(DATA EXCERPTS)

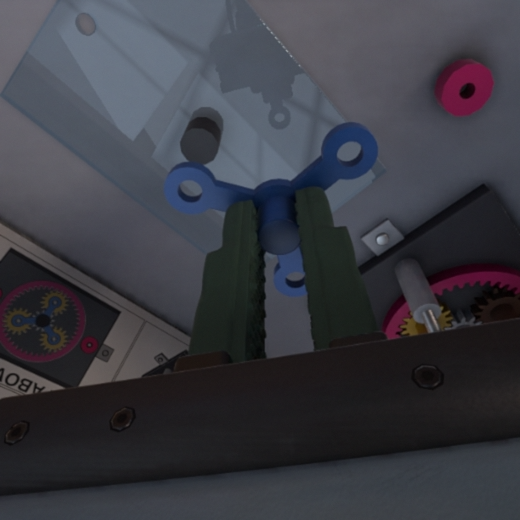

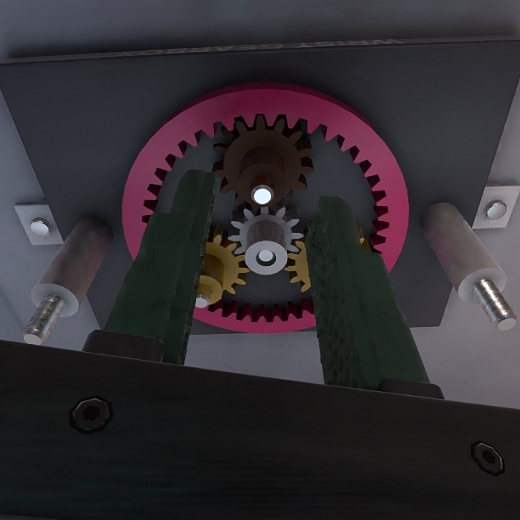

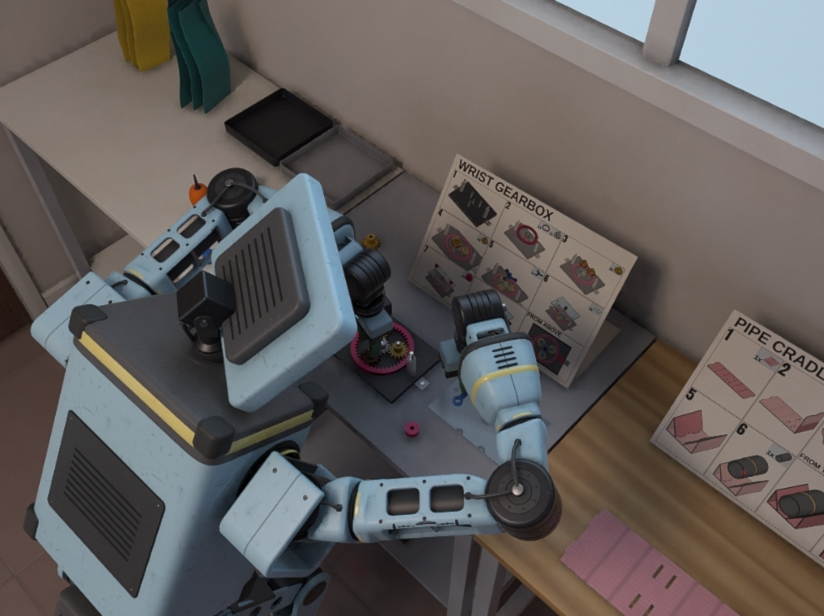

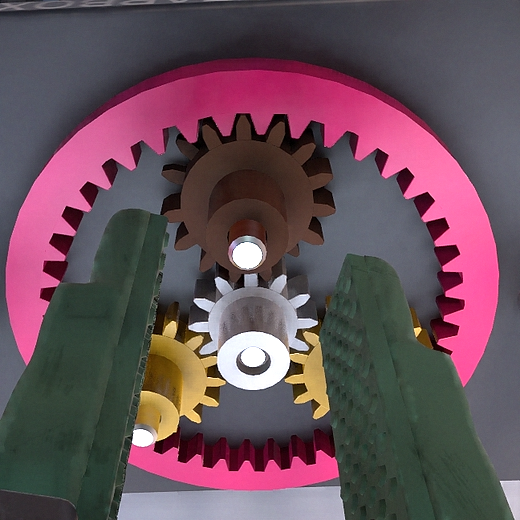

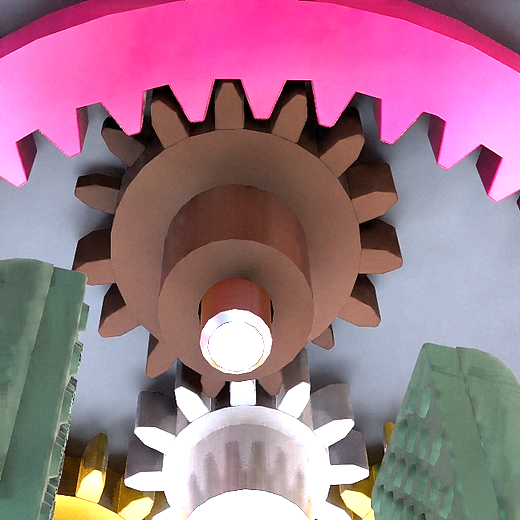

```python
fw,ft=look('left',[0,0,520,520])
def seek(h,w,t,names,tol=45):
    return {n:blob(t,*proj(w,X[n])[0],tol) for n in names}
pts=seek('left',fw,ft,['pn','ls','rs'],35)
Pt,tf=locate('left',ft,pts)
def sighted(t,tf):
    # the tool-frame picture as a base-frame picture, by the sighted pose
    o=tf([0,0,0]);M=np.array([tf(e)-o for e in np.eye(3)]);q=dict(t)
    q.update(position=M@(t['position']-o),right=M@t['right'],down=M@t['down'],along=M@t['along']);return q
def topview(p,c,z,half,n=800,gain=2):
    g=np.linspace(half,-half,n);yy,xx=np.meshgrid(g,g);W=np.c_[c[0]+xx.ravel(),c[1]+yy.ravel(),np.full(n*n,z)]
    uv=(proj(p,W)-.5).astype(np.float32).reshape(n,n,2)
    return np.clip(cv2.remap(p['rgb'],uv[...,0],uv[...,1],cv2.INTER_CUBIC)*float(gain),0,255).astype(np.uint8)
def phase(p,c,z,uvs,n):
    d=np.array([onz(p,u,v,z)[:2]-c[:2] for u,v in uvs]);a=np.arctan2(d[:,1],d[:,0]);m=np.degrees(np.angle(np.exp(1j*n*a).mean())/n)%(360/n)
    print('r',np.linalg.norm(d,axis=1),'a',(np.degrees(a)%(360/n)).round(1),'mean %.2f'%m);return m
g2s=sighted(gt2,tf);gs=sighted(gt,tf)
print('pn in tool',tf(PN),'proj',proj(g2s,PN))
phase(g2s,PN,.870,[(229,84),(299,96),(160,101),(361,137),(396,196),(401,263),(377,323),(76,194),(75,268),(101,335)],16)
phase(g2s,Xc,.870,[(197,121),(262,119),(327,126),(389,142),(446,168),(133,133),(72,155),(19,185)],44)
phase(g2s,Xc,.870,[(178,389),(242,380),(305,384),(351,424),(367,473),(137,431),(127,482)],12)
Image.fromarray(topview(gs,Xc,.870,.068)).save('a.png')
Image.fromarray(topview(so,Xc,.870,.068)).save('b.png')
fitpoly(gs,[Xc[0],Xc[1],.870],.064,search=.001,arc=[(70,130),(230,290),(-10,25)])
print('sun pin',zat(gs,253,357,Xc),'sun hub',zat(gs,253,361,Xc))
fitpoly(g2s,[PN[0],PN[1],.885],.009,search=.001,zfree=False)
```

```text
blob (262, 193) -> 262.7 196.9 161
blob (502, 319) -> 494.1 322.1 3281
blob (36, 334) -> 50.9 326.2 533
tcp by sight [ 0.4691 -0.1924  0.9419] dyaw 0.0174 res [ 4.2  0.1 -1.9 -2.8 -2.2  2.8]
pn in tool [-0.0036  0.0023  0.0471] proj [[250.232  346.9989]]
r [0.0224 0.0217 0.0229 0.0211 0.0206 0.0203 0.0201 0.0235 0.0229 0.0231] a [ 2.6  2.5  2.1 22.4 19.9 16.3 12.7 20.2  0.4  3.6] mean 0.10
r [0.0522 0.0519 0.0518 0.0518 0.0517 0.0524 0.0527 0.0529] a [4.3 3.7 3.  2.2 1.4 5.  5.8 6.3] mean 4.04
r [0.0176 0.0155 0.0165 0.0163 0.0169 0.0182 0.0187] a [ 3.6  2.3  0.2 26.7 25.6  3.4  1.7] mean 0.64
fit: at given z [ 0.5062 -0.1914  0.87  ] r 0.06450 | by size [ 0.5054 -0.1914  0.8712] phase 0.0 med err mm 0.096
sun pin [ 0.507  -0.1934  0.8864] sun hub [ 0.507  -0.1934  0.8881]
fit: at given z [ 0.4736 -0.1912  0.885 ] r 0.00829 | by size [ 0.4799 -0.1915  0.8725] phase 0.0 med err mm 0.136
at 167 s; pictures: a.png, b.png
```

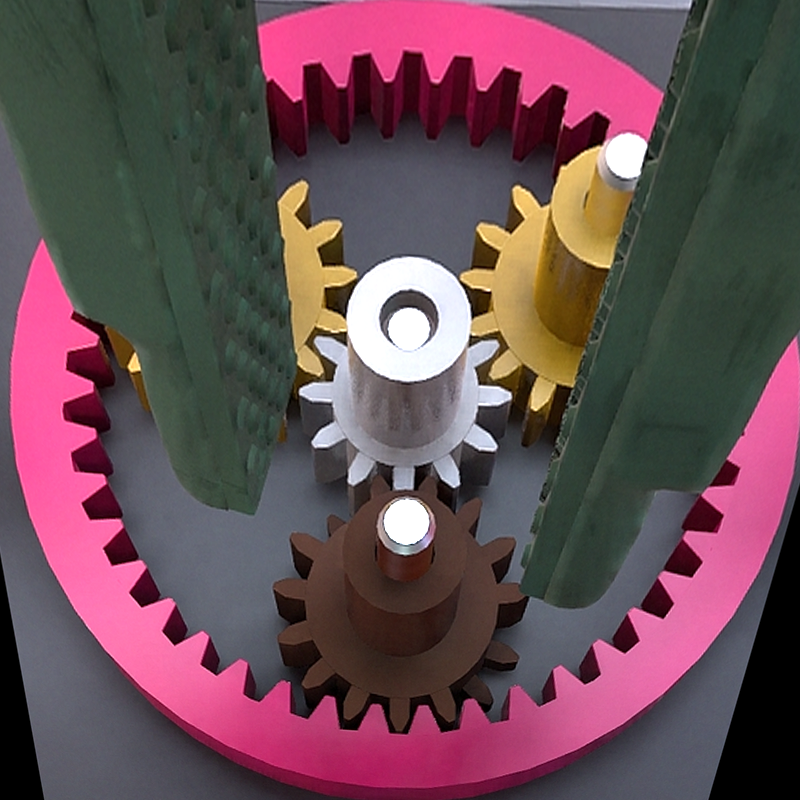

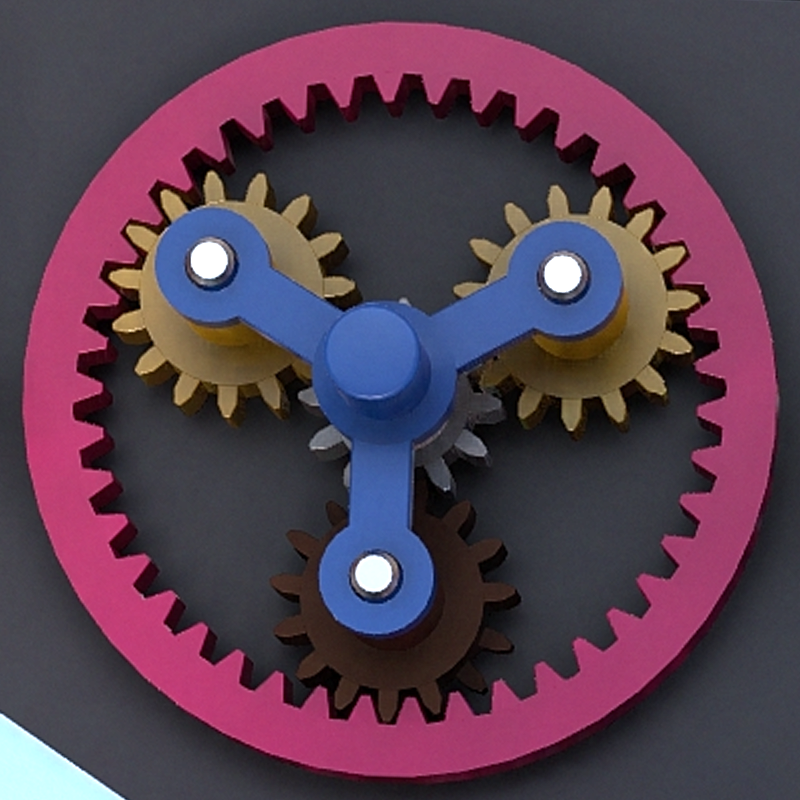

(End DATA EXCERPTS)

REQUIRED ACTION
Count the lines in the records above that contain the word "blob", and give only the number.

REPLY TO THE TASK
4